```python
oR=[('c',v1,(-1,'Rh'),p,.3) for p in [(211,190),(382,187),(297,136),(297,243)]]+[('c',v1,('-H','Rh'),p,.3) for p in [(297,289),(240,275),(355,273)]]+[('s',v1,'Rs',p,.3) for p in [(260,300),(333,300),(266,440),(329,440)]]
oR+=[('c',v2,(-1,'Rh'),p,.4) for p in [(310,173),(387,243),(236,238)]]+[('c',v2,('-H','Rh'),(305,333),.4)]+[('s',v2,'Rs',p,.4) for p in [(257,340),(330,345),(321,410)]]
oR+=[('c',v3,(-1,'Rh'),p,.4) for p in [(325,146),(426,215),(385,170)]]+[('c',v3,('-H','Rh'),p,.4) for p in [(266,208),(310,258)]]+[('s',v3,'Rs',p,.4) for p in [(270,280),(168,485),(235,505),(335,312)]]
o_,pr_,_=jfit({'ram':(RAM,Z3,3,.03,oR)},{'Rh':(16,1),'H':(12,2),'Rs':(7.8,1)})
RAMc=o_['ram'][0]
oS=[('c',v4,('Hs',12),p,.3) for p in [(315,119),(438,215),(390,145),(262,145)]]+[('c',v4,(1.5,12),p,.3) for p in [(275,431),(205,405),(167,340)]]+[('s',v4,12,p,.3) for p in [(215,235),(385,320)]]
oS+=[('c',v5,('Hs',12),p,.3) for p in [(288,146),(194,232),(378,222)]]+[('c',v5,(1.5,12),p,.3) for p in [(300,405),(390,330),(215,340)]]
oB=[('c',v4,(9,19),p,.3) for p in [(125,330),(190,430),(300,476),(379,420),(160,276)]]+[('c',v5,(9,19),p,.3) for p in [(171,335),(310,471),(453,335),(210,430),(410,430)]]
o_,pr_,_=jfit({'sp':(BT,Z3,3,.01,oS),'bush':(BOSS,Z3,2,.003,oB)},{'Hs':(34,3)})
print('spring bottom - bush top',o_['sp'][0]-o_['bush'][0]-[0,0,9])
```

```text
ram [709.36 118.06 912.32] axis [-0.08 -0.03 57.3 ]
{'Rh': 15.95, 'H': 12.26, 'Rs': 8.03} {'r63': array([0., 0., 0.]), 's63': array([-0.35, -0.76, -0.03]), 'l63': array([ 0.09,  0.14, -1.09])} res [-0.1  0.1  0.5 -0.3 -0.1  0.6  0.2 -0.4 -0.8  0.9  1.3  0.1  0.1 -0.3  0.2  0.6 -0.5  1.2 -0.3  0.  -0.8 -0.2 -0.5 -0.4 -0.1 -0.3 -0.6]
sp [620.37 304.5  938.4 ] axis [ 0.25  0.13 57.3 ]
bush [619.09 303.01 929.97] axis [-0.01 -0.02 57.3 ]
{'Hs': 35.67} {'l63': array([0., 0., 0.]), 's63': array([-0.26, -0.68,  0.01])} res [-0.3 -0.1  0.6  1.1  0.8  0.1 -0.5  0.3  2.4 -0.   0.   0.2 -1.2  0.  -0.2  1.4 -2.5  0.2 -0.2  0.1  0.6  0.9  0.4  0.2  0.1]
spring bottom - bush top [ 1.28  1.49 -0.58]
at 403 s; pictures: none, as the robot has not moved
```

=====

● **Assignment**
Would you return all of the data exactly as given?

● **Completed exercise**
```python
oR=[('c',v1,(-1,'Rh'),p,.3) for p in [(211,190),(382,187),(297,136),(297,243)]]+[('c',v1,('-H','Rh'),p,.3) for p in [(297,289),(240,275),(355,273)]]+[('s',v1,'Rs',p,.3) for p in [(260,300),(333,300),(266,440),(329,440)]]
oR+=[('c',v2,(-1,'Rh'),p,.4) for p in [(310,173),(387,243),(236,238)]]+[('c',v2,('-H','Rh'),(305,333),.4)]+[('s',v2,'Rs',p,.4) for p in [(257,340),(330,345),(321,410)]]
oR+=[('c',v3,(-1,'Rh'),p,.4) for p in [(325,146),(426,215),(385,170)]]+[('c',v3,('-H','Rh'),p,.4) for p in [(266,208),(310,258)]]+[('s',v3,'Rs',p,.4) for p in [(270,280),(168,485),(235,505),(335,312)]]
o_,pr_,_=jfit({'ram':(RAM,Z3,3,.03,oR)},{'Rh':(16,1),'H':(12,2),'Rs':(7.8,1)})
RAMc=o_['ram'][0]
oS=[('c',v4,('Hs',12),p,.3) for p in [(315,119),(438,215),(390,145),(262,145)]]+[('c',v4,(1.5,12),p,.3) for p in [(275,431),(205,405),(167,340)]]+[('s',v4,12,p,.3) for p in [(215,235),(385,320)]]
oS+=[('c',v5,('Hs',12),p,.3) for p in [(288,146),(194,232),(378,222)]]+[('c',v5,(1.5,12),p,.3) for p in [(300,405),(390,330),(215,340)]]
oB=[('c',v4,(9,19),p,.3) for p in [(125,330),(190,430),(300,476),(379,420),(160,276)]]+[('c',v5,(9,19),p,.3) for p in [(171,335),(310,471),(453,335),(210,430),(410,430)]]
o_,pr_,_=jfit({'sp':(BT,Z3,3,.01,oS),'bush':(BOSS,Z3,2,.003,oB)},{'Hs':(34,3)})
print('spring bottom - bush top',o_['sp'][0]-o_['bush'][0]-[0,0,9])
```

```text
ram [709.36 118.06 912.32] axis [-0.08 -0.03 57.3 ]
{'Rh': 15.95, 'H': 12.26, 'Rs': 8.03} {'r63': array([0., 0., 0.]), 's63': array([-0.35, -0.76, -0.03]), 'l63': array([ 0.09,  0.14, -1.09])} res [-0.1  0.1  0.5 -0.3 -0.1  0.6  0.2 -0.4 -0.8  0.9  1.3  0.1  0.1 -0.3  0.2  0.6 -0.5  1.2 -0.3  0.  -0.8 -0.2 -0.5 -0.4 -0.1 -0.3 -0.6]
sp [620.37 304.5  938.4 ] axis [ 0.25  0.13 57.3 ]
bush [619.09 303.01 929.97] axis [-0.01 -0.02 57.3 ]
{'Hs': 35.67} {'l63': array([0., 0., 0.]), 's63': array([-0.26, -0.68,  0.01])} res [-0.3 -0.1  0.6  1.1  0.8  0.1 -0.5  0.3  2.4 -0.   0.   0.2 -1.2  0.  -0.2  1.4 -2.5  0.2 -0.2  0.1  0.6  0.9  0.4  0.2  0.1]
spring bottom - bush top [ 1.28  1.49 -0.58]
at 403 s; pictures: none, as the robot has not moved
```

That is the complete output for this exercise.